Schwalm-Eder. Der Melsunger SPD-Stadtverordnete Dieter Grün nimmt sein Mandat nicht wahr, und das Parlament kann nichts daran ändern. Grün ist von den Melsungern 2011 in die Stadtverordnetenversammlung gewählt worden. Diesem Vertretungsauftrag kommt er nicht nach.

Er fehlt in den Fraktionssitzungen und in den Sitzungen der Stadtverordnetenversammlung. "Das ist stiller Protest. Keinesfalls schwänze ich die Sitzungen", rechtfertigt der 68-jährige Grün. Er sei von seiner eigenen Fraktion politisch kaltgestellt worden und bringe diesen Unmut zum Ausdruck.

Aus Parteikreisen heißt es zum Fehlen von Grün nur: Es habe ein persönliches Zerwürfnis innerhalb des Parlaments gegeben.

Das Pikante: Laut Hessischer Gemeindeordnung (HGO) gibt es keine Möglichkeit, Abgeordnete zu zwingen, ihr Mandat niederzulegen. "Das ist in der HGO nicht vorgesehen. Das stimmt", sagt Johannes Heger, Jurist beim Hessischen Städte- und Gemeindebund.
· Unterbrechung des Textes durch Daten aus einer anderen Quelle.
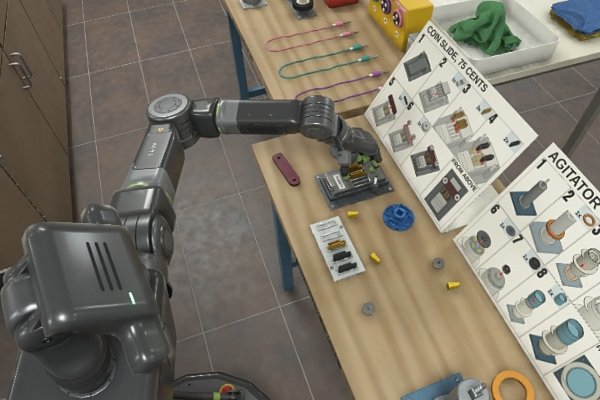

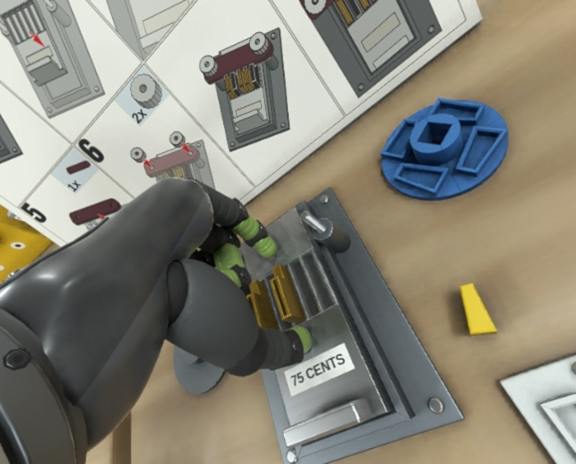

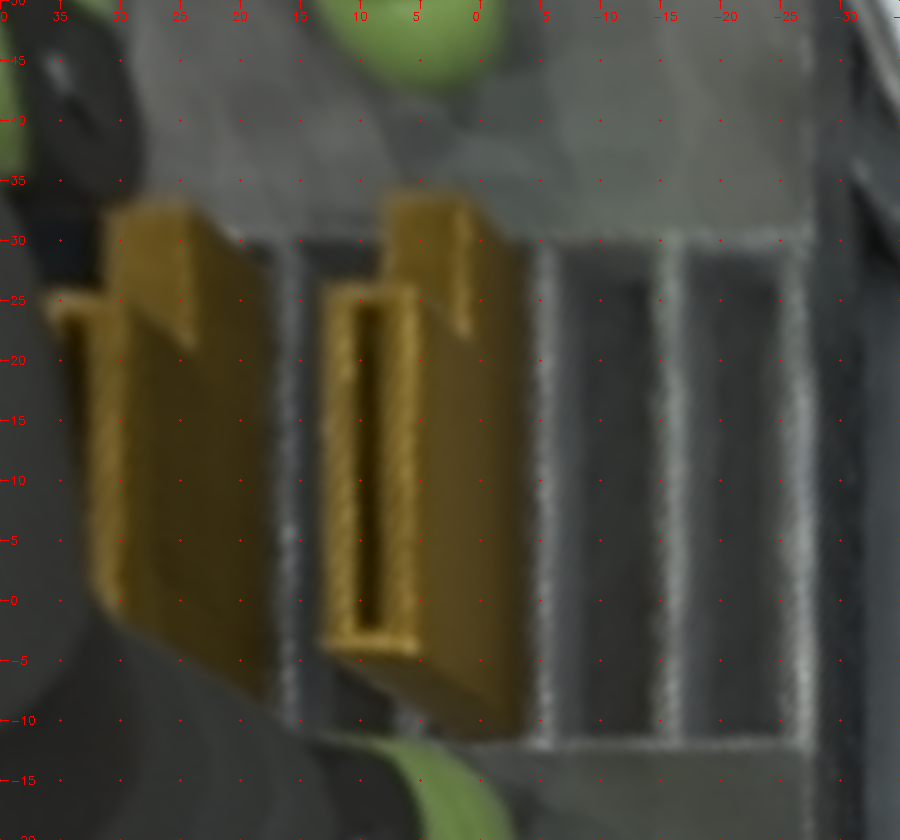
Der Mandatsträger müsste sein Ehrenamt schon freiwillig niederlegen - ähnlich verhalte es sich bei Vorständen in Vereinen.

Verlieren kann man sein Mandat indes schon: Ein Richter kann die Wählbarkeit aberkennen, damit erlischt auch das Mandat oder der Betroffene verlegt seinen Wohnsitz.

"Wenn von so einem Fernbleiben Mehrheitsverhältnisse betroffen wären, hätte die Fraktion wohl einfach Pech gehabt", sagt Heger. Der Wähler natürlich auch.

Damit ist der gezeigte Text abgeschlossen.